Hoşgeldin 70’li yıllar
İYİ Parti TBMM Grup Başkanı Prof. Dr. İsmail Tatlıoğlu, Erdoğan’ın açıkladığı Dövize Çevrilebilir Mevduat hesabıyla ilgili “TL Mevduata kur garantisi getiriyorlarmış. Hoş geldin 1970’li yılların DÇM ( Dövize Çevrilebilir Mevduat) dönemi” diye eleştirirken sosyal medya hesabından sordu: “ TL Mevduata döviz garantisi verildi, Hazine faizleri % 25’e dayandı, döviz düşüşe geçti. Ne oldu dış güçlere..???”
ÜLKEYİ 70 CENT’E MUHTAÇ EDEN UYGULAMA
1970’li yıllarda özel kaynaklardan sağlanan kısa vadeli borçların başında, Avrupa ve dünya para piyasalarından sağlanan fonlar geliyordu.

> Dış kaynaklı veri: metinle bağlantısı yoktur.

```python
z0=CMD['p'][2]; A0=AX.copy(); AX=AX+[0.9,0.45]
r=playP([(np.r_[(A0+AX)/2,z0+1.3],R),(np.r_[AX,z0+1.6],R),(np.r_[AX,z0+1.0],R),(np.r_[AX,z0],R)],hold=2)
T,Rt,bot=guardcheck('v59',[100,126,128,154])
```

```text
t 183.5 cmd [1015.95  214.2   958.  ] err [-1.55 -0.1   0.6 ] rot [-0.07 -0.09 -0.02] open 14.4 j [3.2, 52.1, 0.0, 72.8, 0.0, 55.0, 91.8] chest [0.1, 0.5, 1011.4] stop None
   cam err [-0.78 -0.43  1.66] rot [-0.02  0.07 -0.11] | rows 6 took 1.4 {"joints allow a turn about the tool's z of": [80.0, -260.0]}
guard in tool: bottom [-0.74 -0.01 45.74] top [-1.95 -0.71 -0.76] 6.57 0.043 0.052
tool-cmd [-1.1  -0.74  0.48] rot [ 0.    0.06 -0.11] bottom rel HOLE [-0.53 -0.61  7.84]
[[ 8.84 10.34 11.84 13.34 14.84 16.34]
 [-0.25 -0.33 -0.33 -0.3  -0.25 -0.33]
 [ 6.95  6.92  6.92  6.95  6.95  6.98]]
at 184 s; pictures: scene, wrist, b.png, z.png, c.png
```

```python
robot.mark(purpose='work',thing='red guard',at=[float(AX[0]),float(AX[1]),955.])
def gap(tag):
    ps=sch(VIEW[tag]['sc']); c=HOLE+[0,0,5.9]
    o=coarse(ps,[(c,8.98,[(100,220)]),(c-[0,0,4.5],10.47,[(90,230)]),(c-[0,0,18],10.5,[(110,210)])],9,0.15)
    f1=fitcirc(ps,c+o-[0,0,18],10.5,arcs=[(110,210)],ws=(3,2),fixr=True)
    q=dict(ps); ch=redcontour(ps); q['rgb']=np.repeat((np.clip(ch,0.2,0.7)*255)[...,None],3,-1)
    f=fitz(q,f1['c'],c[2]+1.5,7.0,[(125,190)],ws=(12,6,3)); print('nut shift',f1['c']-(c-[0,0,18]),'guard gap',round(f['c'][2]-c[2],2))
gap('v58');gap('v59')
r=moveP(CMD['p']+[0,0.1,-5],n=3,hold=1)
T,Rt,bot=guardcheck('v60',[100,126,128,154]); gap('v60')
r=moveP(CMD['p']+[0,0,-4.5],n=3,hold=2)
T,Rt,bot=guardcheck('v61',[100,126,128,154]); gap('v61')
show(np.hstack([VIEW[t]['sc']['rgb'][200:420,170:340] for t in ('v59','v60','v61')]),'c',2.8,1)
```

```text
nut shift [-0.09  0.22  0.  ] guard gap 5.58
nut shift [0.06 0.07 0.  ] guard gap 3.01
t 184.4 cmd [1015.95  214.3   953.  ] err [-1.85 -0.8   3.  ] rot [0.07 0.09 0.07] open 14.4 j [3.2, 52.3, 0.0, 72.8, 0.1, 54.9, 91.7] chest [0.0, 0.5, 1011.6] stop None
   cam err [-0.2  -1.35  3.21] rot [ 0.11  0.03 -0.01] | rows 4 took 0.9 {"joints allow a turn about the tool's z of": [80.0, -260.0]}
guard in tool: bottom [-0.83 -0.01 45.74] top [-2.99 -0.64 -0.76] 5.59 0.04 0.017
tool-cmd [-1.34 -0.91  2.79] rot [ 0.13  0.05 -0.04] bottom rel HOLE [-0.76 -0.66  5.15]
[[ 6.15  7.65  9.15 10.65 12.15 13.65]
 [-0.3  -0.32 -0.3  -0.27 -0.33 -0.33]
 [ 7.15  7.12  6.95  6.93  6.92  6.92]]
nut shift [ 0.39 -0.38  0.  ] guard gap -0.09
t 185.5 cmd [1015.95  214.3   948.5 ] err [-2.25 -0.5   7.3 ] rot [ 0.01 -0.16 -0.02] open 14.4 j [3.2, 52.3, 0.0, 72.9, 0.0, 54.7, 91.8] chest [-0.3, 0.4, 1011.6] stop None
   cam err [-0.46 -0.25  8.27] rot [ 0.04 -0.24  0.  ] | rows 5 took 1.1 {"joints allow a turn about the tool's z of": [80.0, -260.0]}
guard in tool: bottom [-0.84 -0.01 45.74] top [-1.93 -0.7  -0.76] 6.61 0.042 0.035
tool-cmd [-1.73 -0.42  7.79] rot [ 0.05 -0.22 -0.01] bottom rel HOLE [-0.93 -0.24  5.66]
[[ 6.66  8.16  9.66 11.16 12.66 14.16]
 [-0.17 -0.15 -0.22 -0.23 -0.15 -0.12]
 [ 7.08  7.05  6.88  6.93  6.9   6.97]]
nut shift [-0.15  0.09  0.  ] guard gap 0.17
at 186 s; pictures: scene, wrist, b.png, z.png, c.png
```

Dövize çevrilebilir mevduat (DÇM) olarak tanımlanan bu borç şekli, Türkiye’nin verdiği yüksek faiz sebebiyle yurt dışındaki gerçek ve tüzel kişilerin Türkiye’deki bankalarda kur garantisi altında açtırdıkları konvertibl döviz hesaplarından oluşuyordu. Bu sistem şöyle çalışıyordu:
Aracılar yardımıyla yurt dışındaki kurum ve kişilerin dövizleri Türkiye’ye getirilerek bir bankaya yatırılıyordu. Buraya kadarki uygulama Türk bankalarının döviz hesabı açmalarından fazlaca farklı değildi. Ancak DÇM uygulamasında döviz hesabı açan banka, elde ettiği dövizleri Merkez Bankasına satıp karşılığında TL üzerinden kredi açma imkânına kavuşmaktaydı. Devlet, kur riskini de üstlenince, DÇM’nin çekiciliği iyice artmış, enflâsyonist bir ortamda sabit maliyetle borçlanabilme amacıyla iş adamları DÇM bulma yarışına girmişlerdir.
Bankalar sağladıkları komisyonlar ve yeni kredi imkânları dolayısıyla sevinirlerken TC Merkez Bankası da her ne pahasına olursa olsun elde ettiği dövizlerle ülkeye gerekli olan temel ithal girdilerinin sağlanmasını garantiye almış oluyordu. Kısa dönemde döviz darboğazına çözüm getirme ve yurt içi likidite artışına imkân sağlamak gibi olumlu etkileri yanında, olumsuz yönleri daha ağır basan DÇM’nin hatalı ve demode bir borçlanma biçimi olduğu kabul görmüştür. Uygulamada getirilen kolaylıklar yardımıyla, Türkiye, kolay bir borçlanma şekli olan DÇM yoluyla, özel kaynaklara ve kişilere olan borçlarını süratle artırmıştır. Meselâ, 1973 yılında 234 milyon dolar olan DÇM borcu, 1978 yılında 3,6 milyar dolara ulaşmıştır.
Merhum Süleyman Demirel’in “70 Cent’e muhtaç olduk” dediği dönemler böyle başlamıştı.
DÇM yoluyla borçlanma, Türk ekonomisinin dışa olan bağımlılığını artırması, ekonomiye dağıtılan kredilerin denetim dışı kalması, para politikalarının işlerliğini azaltması, Türk ekonomisine fâiz maliyeti olarak önemli bir yük getirmesi ve istikrarsız olması bakımından, çok yanlış bir borçlanma şekli olarak değerlendirilmiştir.